Peggy Peabody: Yes, that was all I needed.
Bette: That's what we commonly refer to as a "hasbian".
[after Alice tells Gabby off exactly as Bette and Tina told her to]
Gabby Deveaux: Emotional cripple? Where did you get that from? Dr. Phil?
Alice: Get out of my house.
Gabby Deveaux: Whatev. Suit yourself.
[starts to leave]
Gabby Deveaux: But this is not a good move for someone like you. Everyone knows you're desperate. There's no way you're going to bounce back from this.
[Dana walks into the country club kitchen looking for Lara and finds her]
[Lara looks up at Dana, and cuts her thumb]
Dana: [freaking out] Oh, my god! Oh! oh, my god, I'm sorry, I...
Lara Perkins: It's okay...
Dana: Ah, Jesus, you're disfigured!
Lara Perkins: [smiling and calm] I'm not disfigured.
Dana: But I could've killed you! When you were... you know.
Lara Perkins: [still smiling] It happens all the time.
Dana: Well, should we call a doctor?
[Lara holds off her hand, and begins counting off visible scars on her fingers]
Lara Perkins: Second-degree burn from the bÈchamel sauce. Run-away shish-kabob. An attack from a particularly hostile live lobster, and, um... electric can-opener.
Dana: [blushing] Is there anything I can do?
Lara Perkins: [holding up thumb] You could kiss it and make it better.

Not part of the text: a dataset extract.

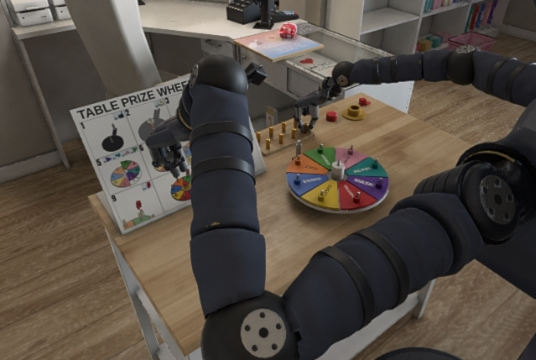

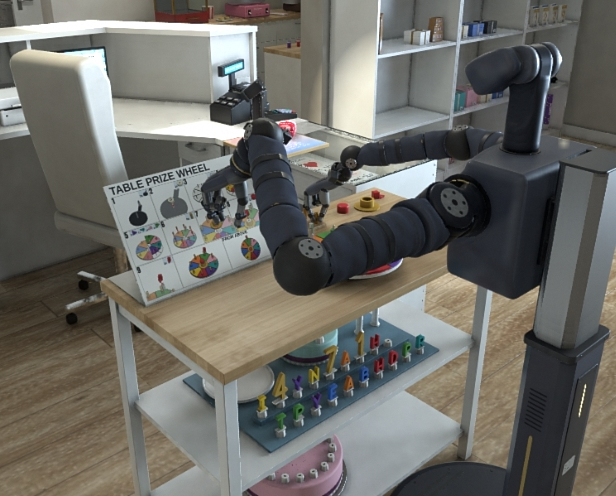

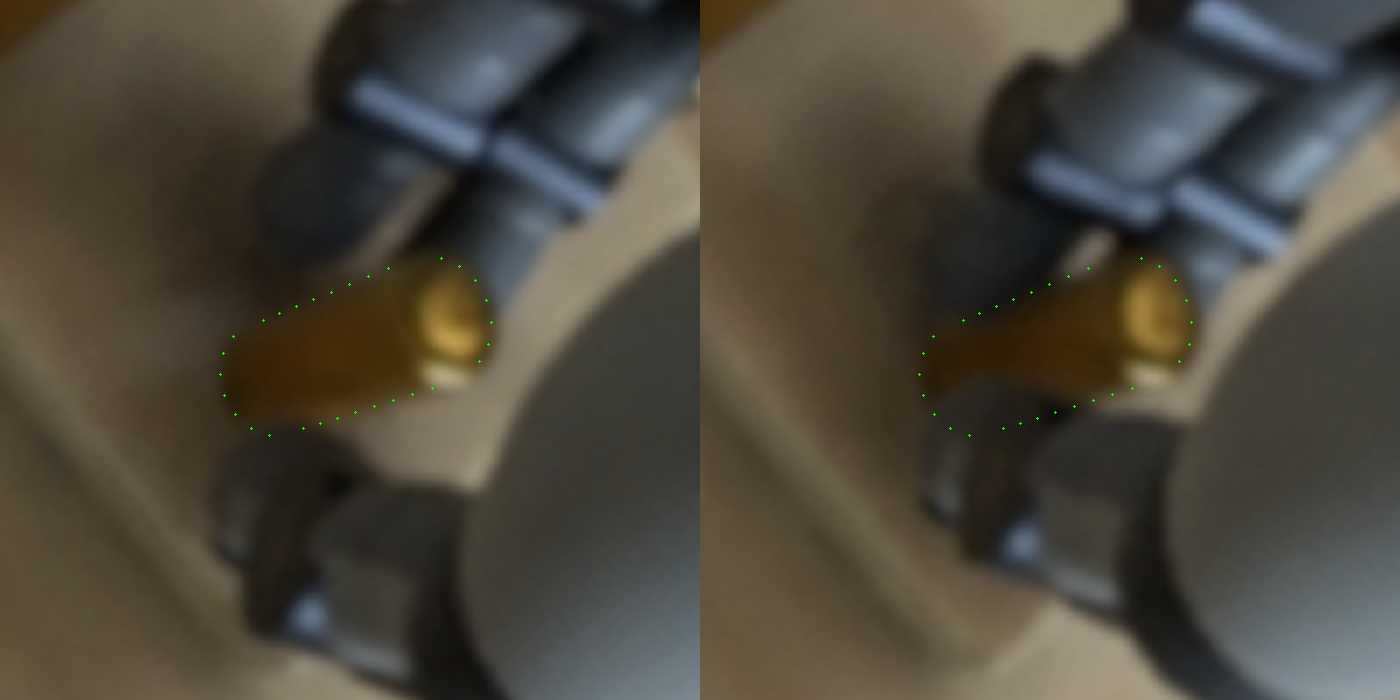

Dana: Um. I was wondering if maybe sometime...
Lara Perkins: I would love to.
[Laura smiles and nods]
Dana: Okay! Is Thursday night okay?
Lara Perkins: Thursday night is great.
Dana: Where do you wanna go?
Lara Perkins: Anywhere you're going.
Dana: Yeah, but you're a food person. So, I want to take you someplace really good. Like L'Orangerie.
Lara Perkins: No, no, no, that's way too expensive.
Dana: I know. I'll take care of it.
Lara Perkins: We're not starting out that way. Um... there's this little place in Koreatown that I've been dying to check out.
Dana: Do I need to make a reservation?
Lara Perkins: How about if I take care of that part, and you just pick me up at eight?